How business works in the real world: Apple and GT and Beelzebub

GT Advanced declared bankruptcy and blamed Apple for its problems. Apple called GT Advanced’s story “defamatory”.  I have no idea about the specifics in this case but I do know about  big companies pushing insanely onerous and self-defeating terms on small ones.  Here’s the original claim by GT Advanced:

At the start of negotiations, Apple offered to buy 2,600 sapphire growing furnaces from GT Advanced, which GT Advanced would operate on behalf of Apple, the “ultimate technology client to land,” according to Squiller.

“In hindsight, it is unclear whether Apple even intended to purchase any sapphire furnaces from GTAT,” he wrote.

But after months of hard negotiating, Apple offered a deal under which it would shift away economic risk by lending GT Advanced the money to build the furnaces and grow the sapphire, and then sell it exclusively to Apple for less than market value, Squiller wrote.

GT Advanced was effectively forced to accept the unfair deal in October 2013 because its intense negotiations with Apple had left it unable to pursue deals with other smartphone makers, he said.

Punchinello_Mayor_HallBack when we were selling a real-time OS, I contacted an ex-boss who now had a high position in a telecommunications company to see if he could help us sell into it. His response was “don’ t touch this place, it is expert in destroying small vendors.” And, whatever the actual story with GT and Apple, the storyline is not at all unusual. The elements of a smaller company spellbound by prospects of a huge deal/giant customer, followed by time consuming negotiations, followed by onerous demands – been there, done that. We once were negotiating with a huge semiconductor company about a big deal that, over time, got worse and worse for us. We “finalized” with some terms that we thought might be survivable. And then the semiconductor company negotiators, one of whom by this point our negotiators were privately calling “Beelzebub”, announced they had to take the deal “to management” and came back with much more absurd demands. We were able to walk away but we saw other small companies make deals with Beelzebub and then fail. There is a strong impulse in some big companies, among some business units, to squeeze small company vendors way too far.

Once, after a sales visit to a big Wall Street Firm, two experienced sales people for a second supplier told me they were shocked by what I had said to the customer and advised me never to make the same error. What was my mistake? I had told the customer that we had produced a product that worked a lot better than what they were currently using, cost them a lot less, and was highly profitable to us. “Never do that”, counseled my colleagues, “they want to believe that, at best, you are breaking even on the deal, otherwise they think they left money on the table.”
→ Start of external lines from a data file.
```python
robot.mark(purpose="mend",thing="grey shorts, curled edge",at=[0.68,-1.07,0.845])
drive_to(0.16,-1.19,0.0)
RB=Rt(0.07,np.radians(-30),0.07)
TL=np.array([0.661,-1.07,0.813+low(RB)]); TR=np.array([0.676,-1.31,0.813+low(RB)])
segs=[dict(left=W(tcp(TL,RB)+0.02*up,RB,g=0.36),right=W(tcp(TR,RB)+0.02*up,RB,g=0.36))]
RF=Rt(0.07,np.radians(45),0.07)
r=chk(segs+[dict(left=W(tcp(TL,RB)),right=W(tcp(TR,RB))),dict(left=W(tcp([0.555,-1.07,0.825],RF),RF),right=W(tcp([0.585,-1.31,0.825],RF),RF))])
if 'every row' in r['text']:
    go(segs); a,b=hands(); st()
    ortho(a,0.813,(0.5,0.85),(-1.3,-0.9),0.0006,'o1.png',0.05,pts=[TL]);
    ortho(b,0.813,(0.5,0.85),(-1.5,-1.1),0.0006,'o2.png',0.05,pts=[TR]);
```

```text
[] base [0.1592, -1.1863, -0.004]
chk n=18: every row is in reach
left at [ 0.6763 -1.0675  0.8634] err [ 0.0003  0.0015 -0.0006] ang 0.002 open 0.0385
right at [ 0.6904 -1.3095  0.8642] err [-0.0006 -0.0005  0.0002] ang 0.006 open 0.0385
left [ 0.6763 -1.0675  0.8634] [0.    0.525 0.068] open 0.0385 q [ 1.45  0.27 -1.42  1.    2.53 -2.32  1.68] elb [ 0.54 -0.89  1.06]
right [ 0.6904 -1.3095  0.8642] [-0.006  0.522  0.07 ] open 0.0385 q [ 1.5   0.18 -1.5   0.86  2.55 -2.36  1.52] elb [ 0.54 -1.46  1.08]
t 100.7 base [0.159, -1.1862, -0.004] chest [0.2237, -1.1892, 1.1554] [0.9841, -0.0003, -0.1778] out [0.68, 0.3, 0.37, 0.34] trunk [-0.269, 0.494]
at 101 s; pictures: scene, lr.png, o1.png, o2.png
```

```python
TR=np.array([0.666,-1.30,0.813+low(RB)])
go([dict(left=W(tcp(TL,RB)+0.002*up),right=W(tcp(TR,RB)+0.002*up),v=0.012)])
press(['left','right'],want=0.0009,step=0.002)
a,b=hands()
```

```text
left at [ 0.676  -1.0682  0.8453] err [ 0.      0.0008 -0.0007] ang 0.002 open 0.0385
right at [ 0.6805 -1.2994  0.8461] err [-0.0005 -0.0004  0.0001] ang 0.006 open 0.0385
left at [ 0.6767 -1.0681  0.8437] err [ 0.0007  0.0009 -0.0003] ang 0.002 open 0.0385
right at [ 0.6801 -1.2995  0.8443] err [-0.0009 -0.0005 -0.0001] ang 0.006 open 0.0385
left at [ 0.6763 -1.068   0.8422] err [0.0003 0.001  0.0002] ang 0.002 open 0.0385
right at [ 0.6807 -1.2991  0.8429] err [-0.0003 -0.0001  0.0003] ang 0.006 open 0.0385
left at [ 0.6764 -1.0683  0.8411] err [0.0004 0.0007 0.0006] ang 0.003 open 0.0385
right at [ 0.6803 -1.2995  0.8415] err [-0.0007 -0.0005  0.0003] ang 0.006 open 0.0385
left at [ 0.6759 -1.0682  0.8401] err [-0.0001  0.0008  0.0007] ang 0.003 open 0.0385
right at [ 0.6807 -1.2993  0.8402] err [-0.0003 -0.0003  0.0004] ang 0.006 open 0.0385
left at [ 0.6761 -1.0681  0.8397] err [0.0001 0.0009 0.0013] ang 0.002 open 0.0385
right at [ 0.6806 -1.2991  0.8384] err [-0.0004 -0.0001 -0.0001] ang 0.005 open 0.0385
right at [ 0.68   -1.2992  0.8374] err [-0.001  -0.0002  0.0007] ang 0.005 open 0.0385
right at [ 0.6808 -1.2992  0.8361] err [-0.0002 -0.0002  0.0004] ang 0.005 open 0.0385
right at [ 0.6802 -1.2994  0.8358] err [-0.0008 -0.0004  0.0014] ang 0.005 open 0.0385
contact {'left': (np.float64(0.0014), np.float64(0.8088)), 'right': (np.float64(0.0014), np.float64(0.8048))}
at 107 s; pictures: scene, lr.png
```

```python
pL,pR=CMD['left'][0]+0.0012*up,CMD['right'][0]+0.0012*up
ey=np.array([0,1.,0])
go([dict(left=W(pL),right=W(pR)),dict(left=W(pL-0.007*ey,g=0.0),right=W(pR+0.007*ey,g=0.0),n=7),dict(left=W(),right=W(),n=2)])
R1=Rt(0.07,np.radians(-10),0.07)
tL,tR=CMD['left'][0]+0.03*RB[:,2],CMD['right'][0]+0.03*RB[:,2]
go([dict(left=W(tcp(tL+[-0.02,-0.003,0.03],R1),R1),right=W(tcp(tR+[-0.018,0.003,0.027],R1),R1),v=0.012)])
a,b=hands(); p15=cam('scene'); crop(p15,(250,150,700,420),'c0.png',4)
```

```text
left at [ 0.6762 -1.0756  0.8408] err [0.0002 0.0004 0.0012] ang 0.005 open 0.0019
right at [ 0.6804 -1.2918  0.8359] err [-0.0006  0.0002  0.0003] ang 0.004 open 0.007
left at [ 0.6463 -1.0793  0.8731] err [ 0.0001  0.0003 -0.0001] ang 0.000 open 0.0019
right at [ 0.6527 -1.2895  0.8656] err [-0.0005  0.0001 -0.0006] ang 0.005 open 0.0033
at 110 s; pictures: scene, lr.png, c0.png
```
The absurdity of these kinds of “negotiations” is that they are highly unprofitable for big companies. The potential savings are usually negligible for the bigger company. Negotiating purchase agreements is expensive for big companies. If they are even in the position of dealing with a small vendor, there must be some compelling business reason for getting whatever the small vendor is selling. This also means that a deal that would be unprofitable, perhaps damaging, to the vendor would put a critical part of the supply chain at risk for the purchaser. But instead of closing the deal and moving on, some purchasing groups in some companies want to grind the vendor down to “show value” to their management or maybe even just out of habit. Sometimes this requires the smaller company to walk away, sometimes to go over the heads of the purchasing group to business units waiting for the product. We’ve probably lost some deals that would have worked out well in the end by refusing to accept onerous terms, but we’ve also walked away from deals that would have been fatally unprofitable. The good thing is that walking away from an overbearing big customer is usually a good starting point for a sales effort aimed at its competitors.